The EU, the European Central Bank and the IMF loaned debt-wracked Greece a total of 289 billion euros (US$330 billion at the current exchange rate) over three successive programs in 2010, 2012 and 2015.
The economic reforms that the creditors demanded in return brought the country to its knees, with a quarter of its GDP evaporating over eight years and unemployment soaring to more than 27 percent.
Photo: AFP
However, Greece has now returned to growth, its once vast public deficit has been turned into a solid budget surplus and the jobless rate has fallen below 20 percent, officials said.
“For the first time since early 2010, Greece can stand on its own feet. This was possible thanks to the extraordinary effort of the Greek people, the good cooperation with the current Greek government and the support of European partners through loans and debt relief,” European Stability Mechanism board chairman Mario Centeno said in a statement.
“It took much longer than expected but I believe we are there,” Centeno added.
However, Greek households continue to feel the effects of unpopular and stinging austerity.

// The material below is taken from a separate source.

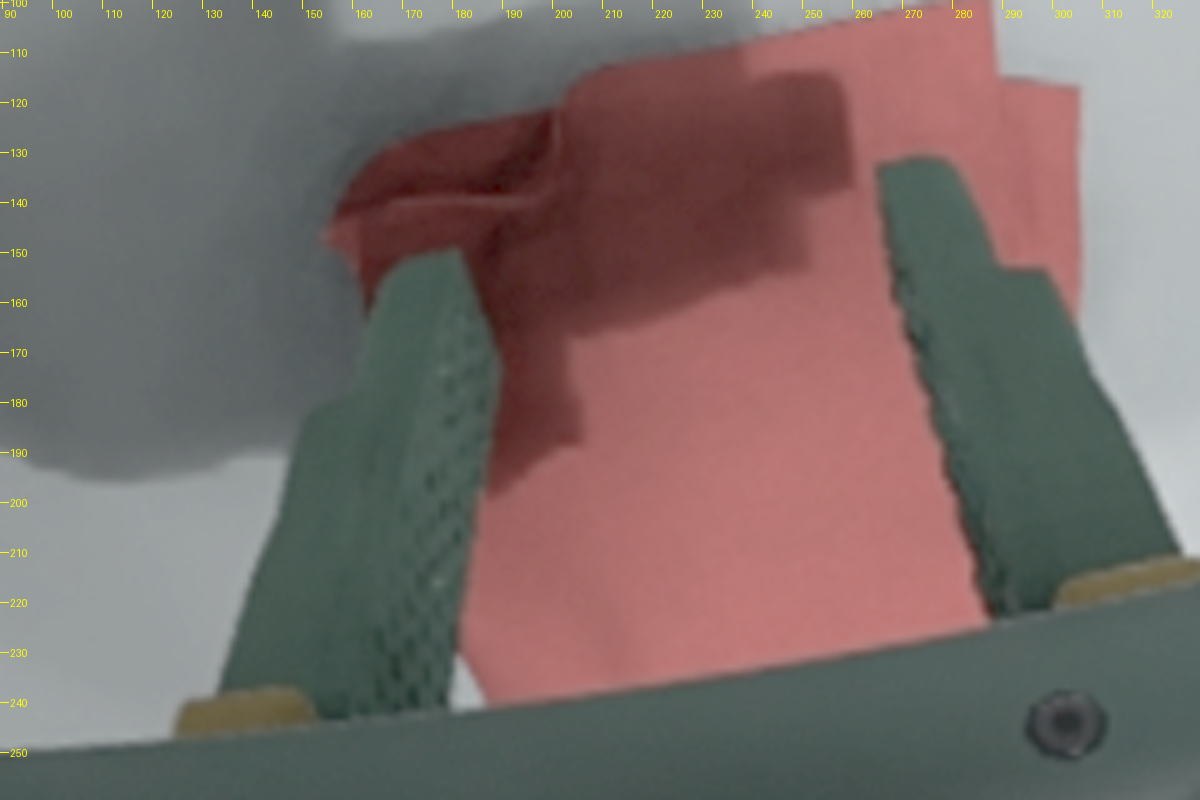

“The reality on the ground remains difficult. The time for austerity is over, but the end of the program is not the end of the road for reform,” European Commissioner for Economic and Financial Affairs Pierre Moscovici said over the weekend.

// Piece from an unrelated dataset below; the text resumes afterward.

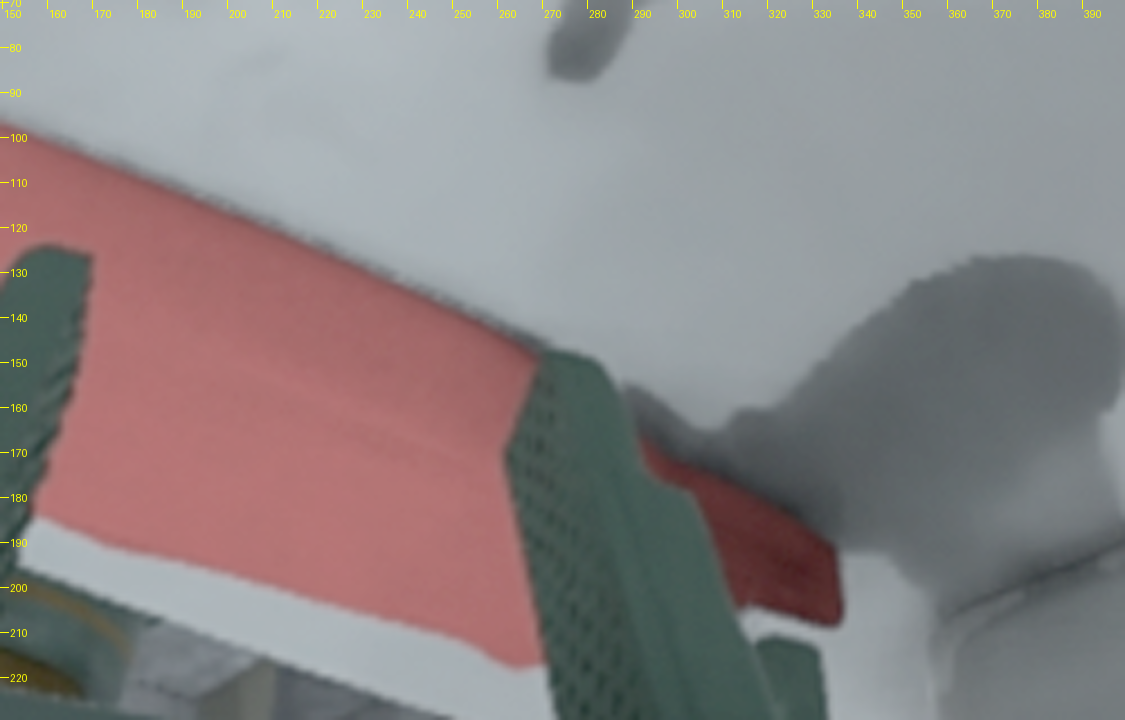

Moscovici’s opinion is shared by Central Bank of Greece Governor Yannis Stournaras.
“Greece still has a long way to go,” Stournaras said in an interview with the Kathimerini newspaper on Sunday.
If Greece backtracks “on what we have agreed, now or in the future, the markets will abandon us and we will not be able to refinance maturing loans on sustainable-debt terms,” Stournaras said.
He also expressed concern that “if there is strong international turbulence, either in neighboring Italy or Turkey or in the global economy, we will face difficulties in tapping markets.”
The Greek government estimates that its financing needs are now covered until the end of 2022, opening up room for it to plan its return to the capital markets.
Greek Prime Minister Alexis Tsipras, who is to hail the end of the bailouts with a televised address today, in June after the agreement by the eurozone ministers to put an end to the rescue program said that Greece could start focusing on a “social state.”
“Now we have the opportunity to proceed with targeted reliefs, to proceed with tax reduction in 2019 and to support the social state and welfare,” he said.
The country might have achieved budget surpluses — excluding debt repayments — of about 4 percent in 2016 and last year, but its hands remain tied on social welfare spending.
Greece has already legislated for new reforms for next year and 2020, and is to remain under supervision for several years.
The improving economic indicators are not yet translating into tangible improvements in Greeks’ day-to-day lives.
“The bailout is over, but the shackles and the asphyxiation are still on,” the opposition-friendly To Vima newspaper wrote on Sunday.
Athens University of Economics and Business economics professor Nikos Vettas said that he believes it is “imperative” to generate “very strong growth” over the coming years.
Otherwise, “households that are in a very weak position due to 10 years of cumulative recession will continue to suffer,” Vettas said.
However, Greece has gained some credibility among the international community.
“The commitments assumed by Greece for the future are clear. I have no doubt that they will be respected,” French Minister of the Economy and Finance Bruno Le Maire told To Vima on Sunday, adding that the country’s bailout exit is a “great success.”